De manière remarquable, les structures infectieuses complexes décrites dans ce travail présentent de très fortes similitudes avec les biofilms développés par d’autres microbes, bactéries et levures. D’un point de vue fonctionnel, le biofilm viral, préformé à la surface des cellules infectées, est essentiel pour stocker le pathogène, en concentrer le pouvoir infectieux, et permettre sa dissémination lors de contacts entre cellules. D’un point de vue structural, la matrice associée aux particules virales infectieuses, potentiellement protectrice, est enrichie en protéines fortement glycosylées. Quant à sa composition moléculaire, le biofilm viral partage le sialyl lewisX et la galectine-3 avec certains biofilms bactériens [ 8, 9]. Néanmoins, à la différence de la matrice polyosidique composant les biofilms conventionnels et qui est majoritairement synthétisée par le microbe, la matrice du biofilm viral est composée de constituants de la cellule hôte dont la synthèse et l’organisation sont modulées par le virus. Ainsi, bien que formant une entité un peu à part dans le monde des microbes du fait de leur dépendance complète vis-à-vis du métabolisme intermédiaire de la cellule qu’ils parasitent, les virus peuvent eux aussi organiser des structures de type biofilm en dirigeant la synthèse de ses composants par la cellule hôte.

Le biofilm viral, nouveau mode de dissémination et nouvelle cible thérapeutique ?

La découverte d’un biofilm viral et de son rôle-clé dans la transmission de HTLV-1 permet de porter un regard nouveau sur les mécanismes de dissémination virale. Dans le cas de HTLV-1, ce type de structures, infectieuses, adhésives et se fractionnant au fil des contacts entre cellules, paraît particulièrement adapté à la dissémination de particules virales dans les zones de forte densité cellulaire, par exemple au sein des ganglions lymphatiques, site de dissémination du virus entre lymphocytes T, ou encore au niveau des muqueuses, site de pénétration du virus dans l’hôte.

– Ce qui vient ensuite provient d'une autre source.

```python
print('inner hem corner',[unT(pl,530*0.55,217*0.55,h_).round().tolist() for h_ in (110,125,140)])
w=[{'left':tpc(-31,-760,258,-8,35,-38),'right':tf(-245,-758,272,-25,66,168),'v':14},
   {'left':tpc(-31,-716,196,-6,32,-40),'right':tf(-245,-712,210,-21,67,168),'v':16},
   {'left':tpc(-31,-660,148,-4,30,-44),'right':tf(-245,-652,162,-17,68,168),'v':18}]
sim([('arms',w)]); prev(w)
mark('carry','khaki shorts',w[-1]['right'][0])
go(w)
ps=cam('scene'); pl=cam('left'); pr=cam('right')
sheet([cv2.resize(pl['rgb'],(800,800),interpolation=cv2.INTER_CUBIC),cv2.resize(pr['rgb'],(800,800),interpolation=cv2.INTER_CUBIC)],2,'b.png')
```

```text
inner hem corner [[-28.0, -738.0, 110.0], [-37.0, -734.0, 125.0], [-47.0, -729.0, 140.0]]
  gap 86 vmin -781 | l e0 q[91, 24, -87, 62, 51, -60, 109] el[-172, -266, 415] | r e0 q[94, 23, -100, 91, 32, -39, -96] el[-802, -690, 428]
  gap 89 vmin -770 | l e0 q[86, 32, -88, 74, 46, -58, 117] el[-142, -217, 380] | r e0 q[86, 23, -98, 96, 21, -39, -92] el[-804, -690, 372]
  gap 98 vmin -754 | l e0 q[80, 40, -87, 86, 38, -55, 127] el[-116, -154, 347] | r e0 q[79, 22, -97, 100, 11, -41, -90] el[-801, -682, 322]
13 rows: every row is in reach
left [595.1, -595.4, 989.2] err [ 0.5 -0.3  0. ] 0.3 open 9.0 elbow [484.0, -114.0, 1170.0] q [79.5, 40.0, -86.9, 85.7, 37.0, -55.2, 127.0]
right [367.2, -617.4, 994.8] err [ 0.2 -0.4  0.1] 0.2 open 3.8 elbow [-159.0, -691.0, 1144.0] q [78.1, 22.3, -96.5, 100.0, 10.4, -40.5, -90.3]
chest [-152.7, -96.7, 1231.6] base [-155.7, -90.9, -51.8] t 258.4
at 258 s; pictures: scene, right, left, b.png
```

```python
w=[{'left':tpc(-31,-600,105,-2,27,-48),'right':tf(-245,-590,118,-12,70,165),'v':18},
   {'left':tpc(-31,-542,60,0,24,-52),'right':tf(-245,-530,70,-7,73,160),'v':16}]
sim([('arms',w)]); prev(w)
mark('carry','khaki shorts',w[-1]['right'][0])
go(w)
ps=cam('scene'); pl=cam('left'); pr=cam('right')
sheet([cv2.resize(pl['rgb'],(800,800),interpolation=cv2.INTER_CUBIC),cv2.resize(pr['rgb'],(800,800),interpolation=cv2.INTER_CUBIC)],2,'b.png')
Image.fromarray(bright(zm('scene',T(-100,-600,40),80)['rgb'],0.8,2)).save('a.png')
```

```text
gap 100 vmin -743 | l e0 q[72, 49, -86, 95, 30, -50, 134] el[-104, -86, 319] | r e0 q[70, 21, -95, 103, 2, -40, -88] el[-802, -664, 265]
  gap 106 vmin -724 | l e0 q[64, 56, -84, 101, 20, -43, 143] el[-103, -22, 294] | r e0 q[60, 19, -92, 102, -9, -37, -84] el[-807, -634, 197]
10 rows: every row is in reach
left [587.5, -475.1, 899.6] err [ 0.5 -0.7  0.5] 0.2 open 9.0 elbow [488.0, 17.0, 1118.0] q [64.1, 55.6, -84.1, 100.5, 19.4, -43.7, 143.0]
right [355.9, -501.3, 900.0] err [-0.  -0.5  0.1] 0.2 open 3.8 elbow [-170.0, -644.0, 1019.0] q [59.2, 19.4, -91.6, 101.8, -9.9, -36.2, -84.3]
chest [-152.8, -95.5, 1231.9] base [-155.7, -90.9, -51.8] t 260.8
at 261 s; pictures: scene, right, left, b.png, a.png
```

De manière plus générale, ces observations soulignent le rôle de la matrice extracellulaire dans la dissémination des virus et soulèvent de nouvelles questions : d’autres virus induisent-ils la formation de biofilms ? Si tel est le cas, ces structures facilitent-elles toujours la dissémination du virus ou permettentelles dans certains contextes cellulaires l’enkystement des particules virales ? Les particules virales libres émises dans les milieux de culture et dans les liquides biologiques, ou même dans des aérosols, sont-elles également associées à et éventuellement protégées par la matrice extracellulaire viro-induite ? Pour les virus formant de tels biofilms, il serait intéressant de redessiner des stratégies thérapeutiques anti-virales qui viseraient non seulement le virus lui-même, mais la formation de ces biofilms viraux.

Conflit d’intérêts

Les auteurs déclarent n’avoir aucun conflit d’intérêts concernant les données publiées dans cet article.